Вновь шляпы полетели в воздух.
Зал огласился криками:
- Да здравствует республика!
- Да здравствует Гора!
- Да здравствует Марат!
То был момент величайшего торжества Марата, его подлинный апофеоз.
Жиронда, судорожно пытавшаяся его уничтожить, проиграла битву. И проиграла жизнь.
- В этот день, - говорил позднее Марат, - я накинул веревку им на шею...
Они не сразу пали. Они пытались бороться.
Но народ деятельно готовился к восстанию против ига Жиронды. "Бешеные" сформировали повстанческий комитет, наладили связь с Коммуной, вооружали патриотов.
Марат ждал, пока плод созреет.
Еще 1 апреля он сказал у якобинцев:
- Когда час наступит, я дам сигнал!..
И он не обманул веривших ему.
31 мая он сам поднялся на башню ратуши и ударил в набат. Это был сигнал к восстанию.
И все же, как генерал, уверенный в победе, как вождь, который твердо знает, что последнее слово за ним, в этот день он предоставил поле боя в Конвенте своему союзнику Робеспьеру.
- Ты хотел добиться победы мирными средствами? Что ж, на, попробуй...
Неподкупный попробовал. Он произнес свою блистательную тираду против Бриссо и его сообщников. Он потребовал обвинительного декрета против вожаков Жиронды. Тщетно. Стараниями лукавого Барера и других соглашателей победа остановилась на полпути. "Мирные средства" не принесли плодов.

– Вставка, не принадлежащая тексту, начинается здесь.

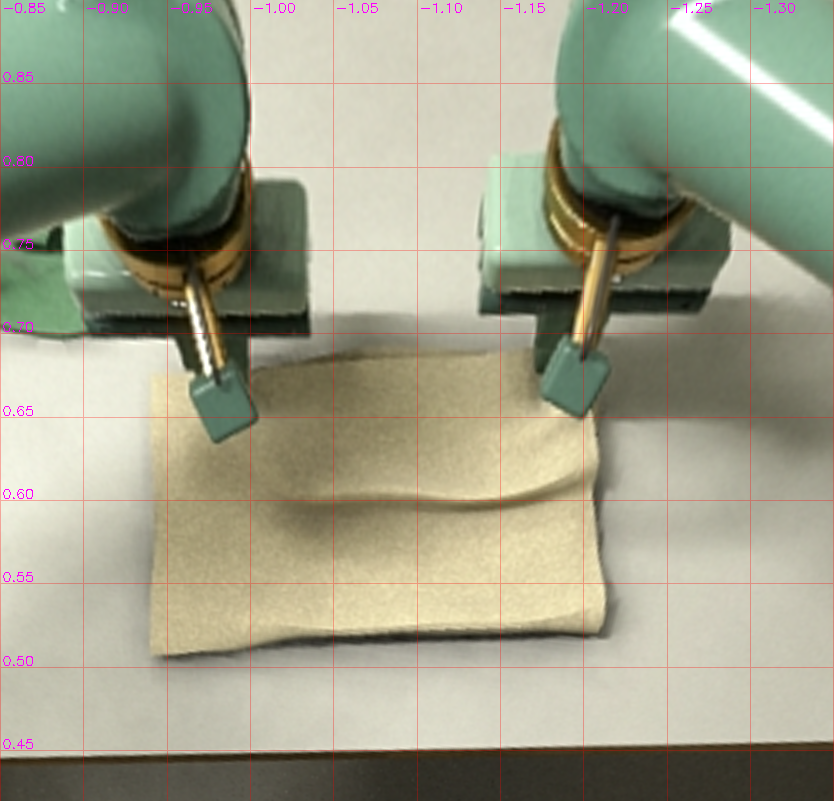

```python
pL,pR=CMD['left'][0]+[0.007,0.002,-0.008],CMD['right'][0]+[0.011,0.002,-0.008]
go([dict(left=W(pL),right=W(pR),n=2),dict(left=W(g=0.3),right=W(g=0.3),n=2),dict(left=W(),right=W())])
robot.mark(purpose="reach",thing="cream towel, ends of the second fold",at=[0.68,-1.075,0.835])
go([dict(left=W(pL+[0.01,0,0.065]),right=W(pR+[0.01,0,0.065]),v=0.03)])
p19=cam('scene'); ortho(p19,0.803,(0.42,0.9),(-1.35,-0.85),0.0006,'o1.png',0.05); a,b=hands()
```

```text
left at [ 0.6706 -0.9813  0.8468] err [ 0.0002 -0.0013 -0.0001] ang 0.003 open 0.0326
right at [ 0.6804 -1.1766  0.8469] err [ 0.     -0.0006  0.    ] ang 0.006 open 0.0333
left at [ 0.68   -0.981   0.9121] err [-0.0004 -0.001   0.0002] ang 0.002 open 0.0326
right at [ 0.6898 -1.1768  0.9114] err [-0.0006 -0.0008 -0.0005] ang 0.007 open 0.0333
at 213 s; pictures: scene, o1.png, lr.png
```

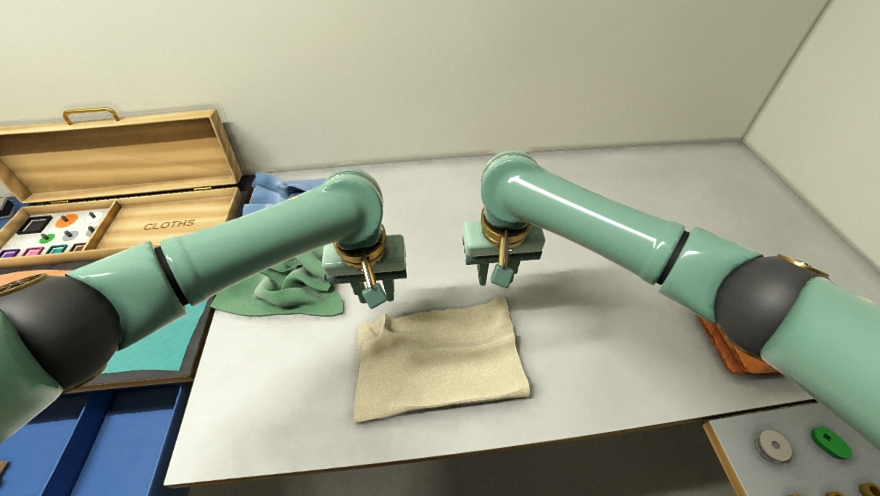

И тут Друг народа подал новый сигнал.
С утра 2 июня Конвент был полностью окружен армией повстанцев. Сто шестьдесят три орудия были направлены на его фасад. Санкюлот Анрио, новый главнокомандующий национальной гвардией, проверял посты. Теперь "государственным людям" было не вырваться из кольца осады!..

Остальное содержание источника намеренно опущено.